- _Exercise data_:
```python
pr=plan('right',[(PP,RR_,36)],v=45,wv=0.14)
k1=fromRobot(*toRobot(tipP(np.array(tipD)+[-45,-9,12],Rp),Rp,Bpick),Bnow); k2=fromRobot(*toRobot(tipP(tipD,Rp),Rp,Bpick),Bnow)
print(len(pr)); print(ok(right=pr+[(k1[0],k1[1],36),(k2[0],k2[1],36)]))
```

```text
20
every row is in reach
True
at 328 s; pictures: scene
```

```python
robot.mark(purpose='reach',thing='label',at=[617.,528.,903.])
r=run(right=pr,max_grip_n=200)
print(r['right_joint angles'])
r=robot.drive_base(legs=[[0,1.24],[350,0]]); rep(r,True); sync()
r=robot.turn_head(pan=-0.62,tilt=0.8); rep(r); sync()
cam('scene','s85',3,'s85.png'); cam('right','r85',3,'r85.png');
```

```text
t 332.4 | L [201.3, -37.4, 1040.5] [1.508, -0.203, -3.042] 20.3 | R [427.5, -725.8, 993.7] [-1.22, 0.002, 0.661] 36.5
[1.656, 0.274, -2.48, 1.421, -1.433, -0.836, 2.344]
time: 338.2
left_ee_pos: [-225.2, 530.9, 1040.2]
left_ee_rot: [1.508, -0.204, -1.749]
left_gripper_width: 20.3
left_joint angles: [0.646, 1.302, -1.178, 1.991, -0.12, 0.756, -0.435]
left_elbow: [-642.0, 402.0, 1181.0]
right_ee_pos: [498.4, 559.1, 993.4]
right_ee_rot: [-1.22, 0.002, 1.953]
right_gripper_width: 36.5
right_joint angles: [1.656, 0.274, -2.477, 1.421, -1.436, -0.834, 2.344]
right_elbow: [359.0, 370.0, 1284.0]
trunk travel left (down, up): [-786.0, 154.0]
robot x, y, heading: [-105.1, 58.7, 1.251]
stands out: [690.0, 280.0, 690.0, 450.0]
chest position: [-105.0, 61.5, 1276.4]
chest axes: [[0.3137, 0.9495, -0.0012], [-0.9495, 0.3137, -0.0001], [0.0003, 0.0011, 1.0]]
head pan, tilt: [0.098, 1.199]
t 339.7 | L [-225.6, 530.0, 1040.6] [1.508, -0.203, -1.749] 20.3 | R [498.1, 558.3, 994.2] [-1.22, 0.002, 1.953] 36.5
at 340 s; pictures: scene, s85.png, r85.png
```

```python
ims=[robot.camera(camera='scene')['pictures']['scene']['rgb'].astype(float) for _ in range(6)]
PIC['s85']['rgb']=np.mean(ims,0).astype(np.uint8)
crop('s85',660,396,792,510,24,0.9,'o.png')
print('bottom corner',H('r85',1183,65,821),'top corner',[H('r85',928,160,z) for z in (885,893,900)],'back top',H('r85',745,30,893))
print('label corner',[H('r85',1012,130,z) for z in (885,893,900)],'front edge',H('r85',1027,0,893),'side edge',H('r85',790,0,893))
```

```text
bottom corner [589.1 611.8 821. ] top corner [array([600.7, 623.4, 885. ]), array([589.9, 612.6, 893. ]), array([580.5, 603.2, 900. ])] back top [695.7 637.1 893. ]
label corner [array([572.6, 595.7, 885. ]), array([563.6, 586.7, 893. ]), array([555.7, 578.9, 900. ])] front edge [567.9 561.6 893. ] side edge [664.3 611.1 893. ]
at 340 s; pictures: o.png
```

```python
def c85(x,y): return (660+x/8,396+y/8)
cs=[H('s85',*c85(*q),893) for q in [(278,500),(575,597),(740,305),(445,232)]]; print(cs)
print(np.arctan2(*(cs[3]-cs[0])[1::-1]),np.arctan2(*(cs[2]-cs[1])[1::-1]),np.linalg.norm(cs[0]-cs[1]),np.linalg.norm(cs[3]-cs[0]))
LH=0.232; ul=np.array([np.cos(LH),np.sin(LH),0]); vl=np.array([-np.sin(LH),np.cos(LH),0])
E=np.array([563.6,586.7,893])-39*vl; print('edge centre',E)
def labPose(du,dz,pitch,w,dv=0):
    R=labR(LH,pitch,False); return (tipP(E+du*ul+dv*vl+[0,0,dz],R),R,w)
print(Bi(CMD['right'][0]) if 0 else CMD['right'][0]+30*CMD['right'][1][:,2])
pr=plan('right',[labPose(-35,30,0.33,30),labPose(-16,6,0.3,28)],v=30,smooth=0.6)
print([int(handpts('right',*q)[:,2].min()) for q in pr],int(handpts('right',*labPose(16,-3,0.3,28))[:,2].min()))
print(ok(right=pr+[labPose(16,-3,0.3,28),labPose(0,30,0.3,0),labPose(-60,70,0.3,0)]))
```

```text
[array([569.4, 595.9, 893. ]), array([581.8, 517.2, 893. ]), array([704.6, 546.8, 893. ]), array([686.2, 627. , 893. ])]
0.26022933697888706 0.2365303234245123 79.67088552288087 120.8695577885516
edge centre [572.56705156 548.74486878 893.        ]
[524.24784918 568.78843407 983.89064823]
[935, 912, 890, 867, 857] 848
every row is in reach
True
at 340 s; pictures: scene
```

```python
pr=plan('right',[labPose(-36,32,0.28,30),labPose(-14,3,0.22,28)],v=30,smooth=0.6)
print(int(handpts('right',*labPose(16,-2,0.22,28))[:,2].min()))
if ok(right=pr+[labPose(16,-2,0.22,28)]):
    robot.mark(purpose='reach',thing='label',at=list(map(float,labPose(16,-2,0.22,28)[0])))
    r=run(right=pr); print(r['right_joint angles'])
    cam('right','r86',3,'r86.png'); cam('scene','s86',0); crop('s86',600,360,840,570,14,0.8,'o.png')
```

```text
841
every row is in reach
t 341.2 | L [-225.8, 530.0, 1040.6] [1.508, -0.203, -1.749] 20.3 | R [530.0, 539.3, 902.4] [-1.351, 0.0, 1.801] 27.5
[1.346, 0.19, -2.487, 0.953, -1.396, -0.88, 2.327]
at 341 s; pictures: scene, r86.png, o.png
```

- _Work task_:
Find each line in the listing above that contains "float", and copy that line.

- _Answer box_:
ims=[robot.camera(camera='scene')['pictures']['scene']['rgb'].astype(float) for _ in range(6)]
    robot.mark(purpose='reach',thing='label',at=list(map(float,labPose(16,-2,0.22,28)[0])))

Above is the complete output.